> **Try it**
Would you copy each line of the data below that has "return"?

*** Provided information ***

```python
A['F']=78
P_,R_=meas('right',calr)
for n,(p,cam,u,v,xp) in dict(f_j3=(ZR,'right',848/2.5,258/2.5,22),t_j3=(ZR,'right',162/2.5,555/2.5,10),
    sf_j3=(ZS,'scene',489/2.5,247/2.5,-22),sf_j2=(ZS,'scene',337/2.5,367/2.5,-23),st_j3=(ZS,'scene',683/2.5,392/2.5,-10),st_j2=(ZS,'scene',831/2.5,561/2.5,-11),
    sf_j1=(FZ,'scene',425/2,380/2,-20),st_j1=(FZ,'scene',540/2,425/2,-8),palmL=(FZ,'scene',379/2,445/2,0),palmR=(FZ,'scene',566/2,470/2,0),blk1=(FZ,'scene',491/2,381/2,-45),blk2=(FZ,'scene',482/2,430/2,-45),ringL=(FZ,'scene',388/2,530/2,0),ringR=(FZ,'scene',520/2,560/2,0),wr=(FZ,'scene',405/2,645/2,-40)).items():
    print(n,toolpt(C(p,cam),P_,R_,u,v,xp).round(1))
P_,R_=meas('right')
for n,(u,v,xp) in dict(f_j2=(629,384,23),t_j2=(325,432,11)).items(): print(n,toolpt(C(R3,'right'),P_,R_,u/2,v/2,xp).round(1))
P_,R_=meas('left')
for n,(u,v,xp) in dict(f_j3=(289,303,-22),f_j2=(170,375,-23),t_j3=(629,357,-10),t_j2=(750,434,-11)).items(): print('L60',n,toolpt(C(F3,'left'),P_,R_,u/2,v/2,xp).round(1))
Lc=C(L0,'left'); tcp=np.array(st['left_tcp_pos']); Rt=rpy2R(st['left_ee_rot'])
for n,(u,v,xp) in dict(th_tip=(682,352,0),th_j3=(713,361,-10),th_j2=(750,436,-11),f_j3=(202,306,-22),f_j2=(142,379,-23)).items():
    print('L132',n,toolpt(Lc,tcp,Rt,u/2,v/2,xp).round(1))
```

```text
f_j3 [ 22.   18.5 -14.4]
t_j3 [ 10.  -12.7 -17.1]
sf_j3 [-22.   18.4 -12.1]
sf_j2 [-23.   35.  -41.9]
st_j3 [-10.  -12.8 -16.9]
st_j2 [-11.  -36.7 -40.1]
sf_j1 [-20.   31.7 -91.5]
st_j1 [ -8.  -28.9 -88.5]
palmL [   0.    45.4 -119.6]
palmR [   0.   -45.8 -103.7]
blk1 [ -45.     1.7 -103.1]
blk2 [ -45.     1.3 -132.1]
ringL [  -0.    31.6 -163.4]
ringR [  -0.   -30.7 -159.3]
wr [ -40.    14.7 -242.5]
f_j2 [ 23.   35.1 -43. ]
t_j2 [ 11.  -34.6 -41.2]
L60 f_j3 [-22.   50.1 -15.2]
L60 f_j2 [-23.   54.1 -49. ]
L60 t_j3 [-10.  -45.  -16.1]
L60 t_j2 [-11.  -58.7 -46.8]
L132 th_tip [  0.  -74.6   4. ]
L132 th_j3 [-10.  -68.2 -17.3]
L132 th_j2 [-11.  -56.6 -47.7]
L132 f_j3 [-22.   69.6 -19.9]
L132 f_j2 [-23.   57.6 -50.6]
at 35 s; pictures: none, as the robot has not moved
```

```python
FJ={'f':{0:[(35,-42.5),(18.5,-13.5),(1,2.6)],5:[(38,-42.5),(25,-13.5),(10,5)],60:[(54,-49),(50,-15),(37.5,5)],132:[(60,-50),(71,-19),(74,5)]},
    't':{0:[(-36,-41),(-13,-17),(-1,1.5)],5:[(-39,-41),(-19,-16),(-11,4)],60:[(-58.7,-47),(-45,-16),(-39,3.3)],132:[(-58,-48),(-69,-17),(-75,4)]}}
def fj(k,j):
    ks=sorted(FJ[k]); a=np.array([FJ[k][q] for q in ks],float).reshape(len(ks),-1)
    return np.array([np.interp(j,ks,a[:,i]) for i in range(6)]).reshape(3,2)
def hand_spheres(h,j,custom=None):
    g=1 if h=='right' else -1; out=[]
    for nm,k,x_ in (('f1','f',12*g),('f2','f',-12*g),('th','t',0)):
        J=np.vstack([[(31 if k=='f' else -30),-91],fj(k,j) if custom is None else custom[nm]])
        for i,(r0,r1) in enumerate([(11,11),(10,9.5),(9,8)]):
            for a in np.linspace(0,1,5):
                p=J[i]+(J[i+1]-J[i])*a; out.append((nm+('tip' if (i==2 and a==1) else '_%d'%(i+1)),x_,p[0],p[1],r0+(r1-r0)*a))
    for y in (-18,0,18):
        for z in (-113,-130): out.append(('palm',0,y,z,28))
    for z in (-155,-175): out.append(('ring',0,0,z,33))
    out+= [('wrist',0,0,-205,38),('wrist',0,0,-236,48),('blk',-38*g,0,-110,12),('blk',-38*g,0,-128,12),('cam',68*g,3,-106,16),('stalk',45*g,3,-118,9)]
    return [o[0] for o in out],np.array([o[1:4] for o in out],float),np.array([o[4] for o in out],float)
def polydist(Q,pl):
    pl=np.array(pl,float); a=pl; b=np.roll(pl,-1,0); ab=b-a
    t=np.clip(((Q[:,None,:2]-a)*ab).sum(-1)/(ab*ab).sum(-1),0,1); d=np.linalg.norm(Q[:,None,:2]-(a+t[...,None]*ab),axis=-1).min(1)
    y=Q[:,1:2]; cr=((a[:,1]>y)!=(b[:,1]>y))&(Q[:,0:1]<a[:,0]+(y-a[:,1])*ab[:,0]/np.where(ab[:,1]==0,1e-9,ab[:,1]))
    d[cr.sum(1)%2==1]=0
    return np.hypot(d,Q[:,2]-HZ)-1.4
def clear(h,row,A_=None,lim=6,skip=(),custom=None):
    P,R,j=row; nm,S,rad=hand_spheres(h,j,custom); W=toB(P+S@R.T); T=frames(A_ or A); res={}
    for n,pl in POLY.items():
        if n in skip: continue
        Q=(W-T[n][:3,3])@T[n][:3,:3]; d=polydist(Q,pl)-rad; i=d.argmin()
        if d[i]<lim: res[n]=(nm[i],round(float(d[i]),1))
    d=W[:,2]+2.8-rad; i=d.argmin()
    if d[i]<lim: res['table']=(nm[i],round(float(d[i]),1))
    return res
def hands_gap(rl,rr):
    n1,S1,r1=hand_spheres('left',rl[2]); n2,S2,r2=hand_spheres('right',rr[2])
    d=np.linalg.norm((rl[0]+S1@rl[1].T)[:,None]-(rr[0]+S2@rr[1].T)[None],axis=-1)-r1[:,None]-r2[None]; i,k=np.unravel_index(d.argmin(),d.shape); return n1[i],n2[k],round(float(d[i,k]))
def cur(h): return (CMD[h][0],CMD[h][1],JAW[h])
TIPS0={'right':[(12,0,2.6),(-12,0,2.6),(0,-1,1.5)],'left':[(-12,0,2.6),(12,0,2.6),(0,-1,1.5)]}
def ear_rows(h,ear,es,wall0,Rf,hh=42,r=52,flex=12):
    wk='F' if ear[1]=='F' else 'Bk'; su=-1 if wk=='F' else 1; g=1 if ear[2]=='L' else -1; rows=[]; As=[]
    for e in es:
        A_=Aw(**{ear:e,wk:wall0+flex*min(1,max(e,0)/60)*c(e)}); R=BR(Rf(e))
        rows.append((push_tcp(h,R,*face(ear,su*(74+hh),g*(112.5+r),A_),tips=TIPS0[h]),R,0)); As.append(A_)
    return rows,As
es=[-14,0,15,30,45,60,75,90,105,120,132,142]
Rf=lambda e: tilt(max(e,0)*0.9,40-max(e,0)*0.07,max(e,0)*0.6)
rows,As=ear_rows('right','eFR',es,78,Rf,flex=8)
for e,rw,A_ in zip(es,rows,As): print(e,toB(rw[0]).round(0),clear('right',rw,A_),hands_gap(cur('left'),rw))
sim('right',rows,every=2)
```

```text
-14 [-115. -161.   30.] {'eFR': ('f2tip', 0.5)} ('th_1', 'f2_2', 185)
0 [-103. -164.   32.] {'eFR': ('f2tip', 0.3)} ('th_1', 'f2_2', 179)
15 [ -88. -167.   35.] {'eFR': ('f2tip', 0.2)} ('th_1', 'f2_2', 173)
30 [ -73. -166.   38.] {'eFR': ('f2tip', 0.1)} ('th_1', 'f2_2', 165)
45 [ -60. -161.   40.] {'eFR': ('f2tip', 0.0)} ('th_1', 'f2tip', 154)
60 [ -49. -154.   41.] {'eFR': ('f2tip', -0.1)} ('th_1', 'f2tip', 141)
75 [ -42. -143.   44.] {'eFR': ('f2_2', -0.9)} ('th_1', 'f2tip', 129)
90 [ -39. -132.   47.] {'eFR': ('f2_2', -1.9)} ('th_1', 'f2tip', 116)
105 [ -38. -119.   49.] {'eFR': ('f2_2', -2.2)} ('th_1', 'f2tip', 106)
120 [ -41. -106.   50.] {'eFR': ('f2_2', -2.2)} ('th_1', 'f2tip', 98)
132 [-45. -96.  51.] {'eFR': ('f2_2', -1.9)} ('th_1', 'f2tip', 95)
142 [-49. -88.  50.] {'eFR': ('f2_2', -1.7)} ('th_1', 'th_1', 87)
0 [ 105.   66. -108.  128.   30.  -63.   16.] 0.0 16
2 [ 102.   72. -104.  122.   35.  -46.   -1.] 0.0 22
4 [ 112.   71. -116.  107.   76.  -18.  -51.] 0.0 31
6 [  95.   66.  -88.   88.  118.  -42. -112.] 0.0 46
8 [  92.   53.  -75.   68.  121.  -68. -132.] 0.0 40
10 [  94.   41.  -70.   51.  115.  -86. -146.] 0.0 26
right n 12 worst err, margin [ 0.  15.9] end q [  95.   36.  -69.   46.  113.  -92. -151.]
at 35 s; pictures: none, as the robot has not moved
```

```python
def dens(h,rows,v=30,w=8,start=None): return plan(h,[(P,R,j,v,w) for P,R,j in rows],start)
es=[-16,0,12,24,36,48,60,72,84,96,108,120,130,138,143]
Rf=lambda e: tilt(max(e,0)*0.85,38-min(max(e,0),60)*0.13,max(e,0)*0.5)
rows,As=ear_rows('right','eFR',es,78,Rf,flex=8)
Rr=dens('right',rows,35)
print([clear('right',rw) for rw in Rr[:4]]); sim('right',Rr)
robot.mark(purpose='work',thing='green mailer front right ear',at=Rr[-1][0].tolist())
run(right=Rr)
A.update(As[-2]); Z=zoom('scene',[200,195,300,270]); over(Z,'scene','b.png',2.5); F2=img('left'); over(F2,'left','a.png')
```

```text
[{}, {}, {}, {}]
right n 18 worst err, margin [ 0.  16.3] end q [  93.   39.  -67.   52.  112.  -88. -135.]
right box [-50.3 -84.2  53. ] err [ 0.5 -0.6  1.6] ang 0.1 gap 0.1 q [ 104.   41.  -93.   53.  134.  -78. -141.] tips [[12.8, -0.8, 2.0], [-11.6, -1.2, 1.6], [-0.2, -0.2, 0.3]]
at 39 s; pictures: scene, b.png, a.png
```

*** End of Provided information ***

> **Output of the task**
    return np.array([np.interp(j,ks,a[:,i]) for i in range(6)]).reshape(3,2)
    return [o[0] for o in out],np.array([o[1:4] for o in out],float),np.array([o[4] for o in out],float)
    return np.hypot(d,Q[:,2]-HZ)-1.4
    return res
    d=np.linalg.norm((rl[0]+S1@rl[1].T)[:,None]-(rr[0]+S2@rr[1].T)[None],axis=-1)-r1[:,None]-r2[None]; i,k=np.unravel_index(d.argmin(),d.shape); return n1[i],n2[k],round(float(d[i,k]))
def cur(h): return (CMD[h][0],CMD[h][1],JAW[h])
    return rows,As
def dens(h,rows,v=30,w=8,start=None): return plan(h,[(P,R,j,v,w) for P,R,j in rows],start)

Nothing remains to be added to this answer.